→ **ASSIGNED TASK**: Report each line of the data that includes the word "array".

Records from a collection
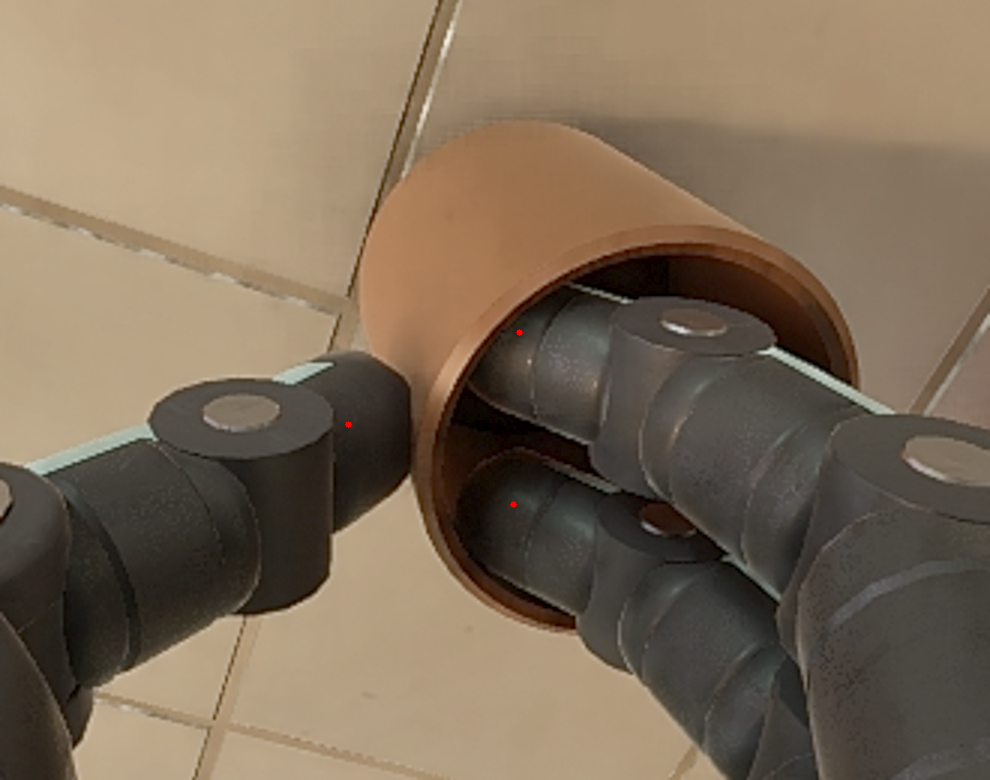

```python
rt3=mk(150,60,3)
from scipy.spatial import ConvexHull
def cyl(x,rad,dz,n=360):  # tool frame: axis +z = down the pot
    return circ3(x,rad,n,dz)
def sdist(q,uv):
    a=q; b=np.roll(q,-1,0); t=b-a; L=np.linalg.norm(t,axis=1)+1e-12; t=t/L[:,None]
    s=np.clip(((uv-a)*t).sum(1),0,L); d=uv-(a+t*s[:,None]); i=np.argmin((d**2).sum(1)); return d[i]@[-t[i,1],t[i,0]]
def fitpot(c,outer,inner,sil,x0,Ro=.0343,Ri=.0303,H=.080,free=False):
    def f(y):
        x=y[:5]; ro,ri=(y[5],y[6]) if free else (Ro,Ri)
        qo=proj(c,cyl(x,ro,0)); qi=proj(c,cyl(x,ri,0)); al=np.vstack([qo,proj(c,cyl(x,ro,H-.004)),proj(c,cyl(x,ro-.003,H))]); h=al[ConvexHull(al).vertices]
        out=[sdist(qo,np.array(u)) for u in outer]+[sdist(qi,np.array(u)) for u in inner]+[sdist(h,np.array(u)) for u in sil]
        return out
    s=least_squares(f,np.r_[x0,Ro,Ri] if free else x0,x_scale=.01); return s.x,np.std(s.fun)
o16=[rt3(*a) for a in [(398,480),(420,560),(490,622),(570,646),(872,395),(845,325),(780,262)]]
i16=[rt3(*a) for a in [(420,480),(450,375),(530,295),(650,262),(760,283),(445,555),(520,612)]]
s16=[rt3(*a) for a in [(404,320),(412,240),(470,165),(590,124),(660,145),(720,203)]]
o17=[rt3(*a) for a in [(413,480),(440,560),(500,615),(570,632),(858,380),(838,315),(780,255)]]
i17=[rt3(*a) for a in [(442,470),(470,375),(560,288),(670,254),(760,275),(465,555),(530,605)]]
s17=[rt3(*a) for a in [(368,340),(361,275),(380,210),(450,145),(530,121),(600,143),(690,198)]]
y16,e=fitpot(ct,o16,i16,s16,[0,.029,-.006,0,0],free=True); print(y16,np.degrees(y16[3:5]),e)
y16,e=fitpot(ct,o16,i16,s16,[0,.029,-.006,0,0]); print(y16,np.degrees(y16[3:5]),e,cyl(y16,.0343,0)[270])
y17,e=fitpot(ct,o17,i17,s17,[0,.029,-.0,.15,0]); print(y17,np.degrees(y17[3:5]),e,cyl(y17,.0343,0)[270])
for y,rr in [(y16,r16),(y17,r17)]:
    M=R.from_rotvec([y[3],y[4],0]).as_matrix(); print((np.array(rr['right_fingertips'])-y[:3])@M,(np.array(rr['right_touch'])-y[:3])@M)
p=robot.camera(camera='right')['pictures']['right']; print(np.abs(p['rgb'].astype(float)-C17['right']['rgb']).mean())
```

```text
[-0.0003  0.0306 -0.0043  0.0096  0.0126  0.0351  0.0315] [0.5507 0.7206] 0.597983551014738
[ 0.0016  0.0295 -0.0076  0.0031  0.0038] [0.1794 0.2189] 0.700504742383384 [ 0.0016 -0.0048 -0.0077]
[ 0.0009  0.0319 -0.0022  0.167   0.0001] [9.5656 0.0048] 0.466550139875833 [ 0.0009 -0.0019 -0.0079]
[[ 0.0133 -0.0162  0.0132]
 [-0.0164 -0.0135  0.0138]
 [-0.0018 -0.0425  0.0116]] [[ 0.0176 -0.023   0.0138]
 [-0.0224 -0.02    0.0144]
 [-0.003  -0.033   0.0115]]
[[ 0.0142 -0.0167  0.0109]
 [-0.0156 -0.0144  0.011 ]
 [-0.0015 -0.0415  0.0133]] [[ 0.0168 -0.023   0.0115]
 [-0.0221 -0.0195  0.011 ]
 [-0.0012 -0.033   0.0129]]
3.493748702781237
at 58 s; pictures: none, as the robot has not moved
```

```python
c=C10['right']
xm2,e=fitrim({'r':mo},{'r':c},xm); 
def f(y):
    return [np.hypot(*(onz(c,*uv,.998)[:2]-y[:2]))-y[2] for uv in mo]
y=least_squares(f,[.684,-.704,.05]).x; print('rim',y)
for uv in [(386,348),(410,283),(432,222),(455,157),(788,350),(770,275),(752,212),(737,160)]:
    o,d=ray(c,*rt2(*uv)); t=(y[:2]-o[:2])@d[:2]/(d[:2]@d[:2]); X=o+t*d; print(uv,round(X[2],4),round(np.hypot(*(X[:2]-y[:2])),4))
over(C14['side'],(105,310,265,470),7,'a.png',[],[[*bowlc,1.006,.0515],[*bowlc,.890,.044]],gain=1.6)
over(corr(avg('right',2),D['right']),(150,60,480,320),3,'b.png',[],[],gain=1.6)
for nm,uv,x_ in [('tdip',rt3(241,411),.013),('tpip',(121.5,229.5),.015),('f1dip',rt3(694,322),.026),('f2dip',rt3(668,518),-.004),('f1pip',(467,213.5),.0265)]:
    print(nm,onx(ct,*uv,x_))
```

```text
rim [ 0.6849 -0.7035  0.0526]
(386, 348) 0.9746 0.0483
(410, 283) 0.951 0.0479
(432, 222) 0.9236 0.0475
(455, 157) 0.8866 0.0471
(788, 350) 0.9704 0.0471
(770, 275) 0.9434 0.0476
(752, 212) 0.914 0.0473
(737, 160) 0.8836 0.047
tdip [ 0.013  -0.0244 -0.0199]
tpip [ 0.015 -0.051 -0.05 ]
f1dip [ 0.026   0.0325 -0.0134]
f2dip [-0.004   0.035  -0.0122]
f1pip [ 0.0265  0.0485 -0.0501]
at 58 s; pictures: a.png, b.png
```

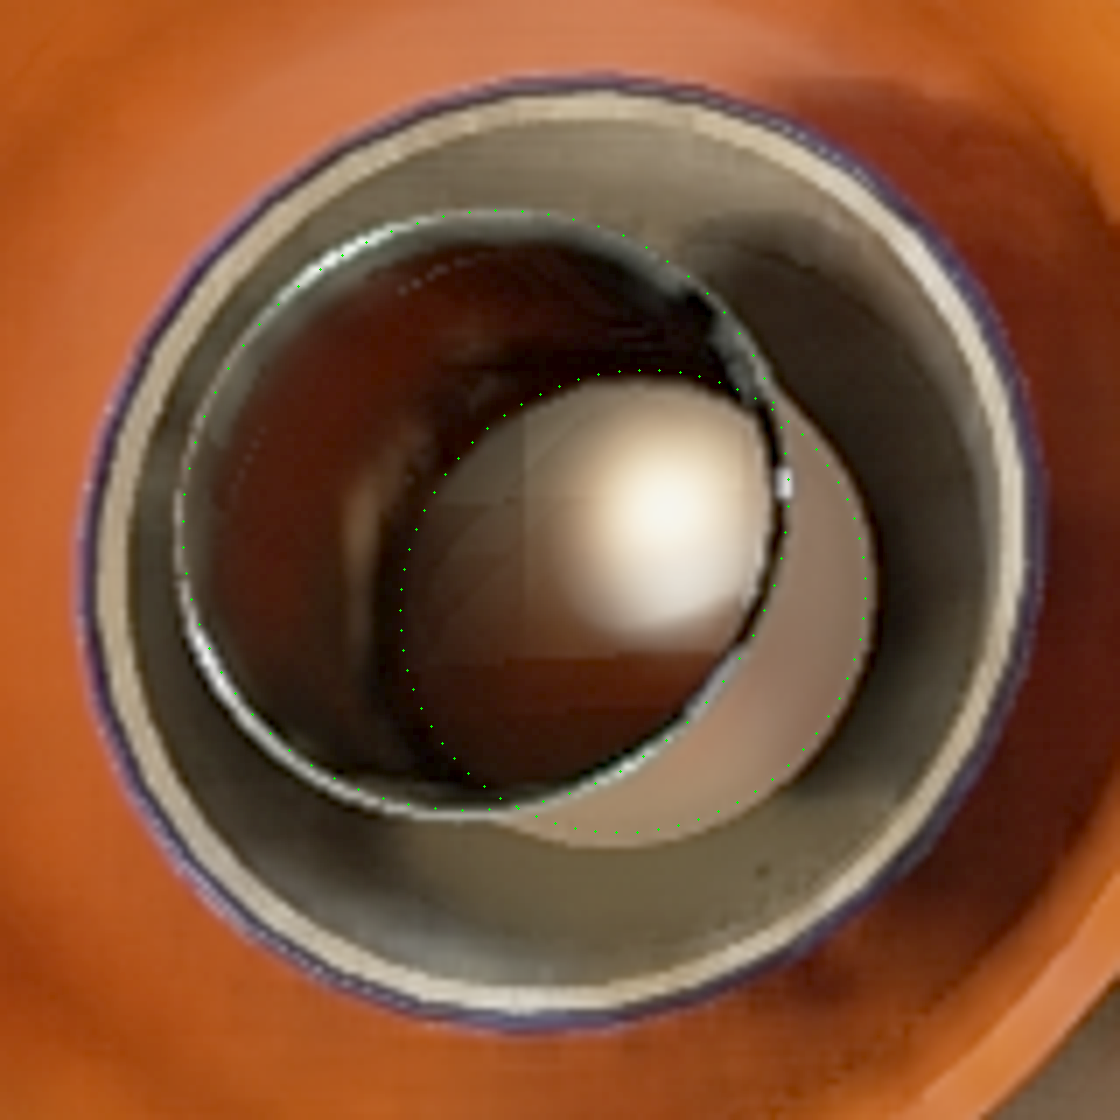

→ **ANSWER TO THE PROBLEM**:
        out=[sdist(qo,np.array(u)) for u in outer]+[sdist(qi,np.array(u)) for u in inner]+[sdist(h,np.array(u)) for u in sil]
    M=R.from_rotvec([y[3],y[4],0]).as_matrix(); print((np.array(rr['right_fingertips'])-y[:3])@M,(np.array(rr['right_touch'])-y[:3])@M)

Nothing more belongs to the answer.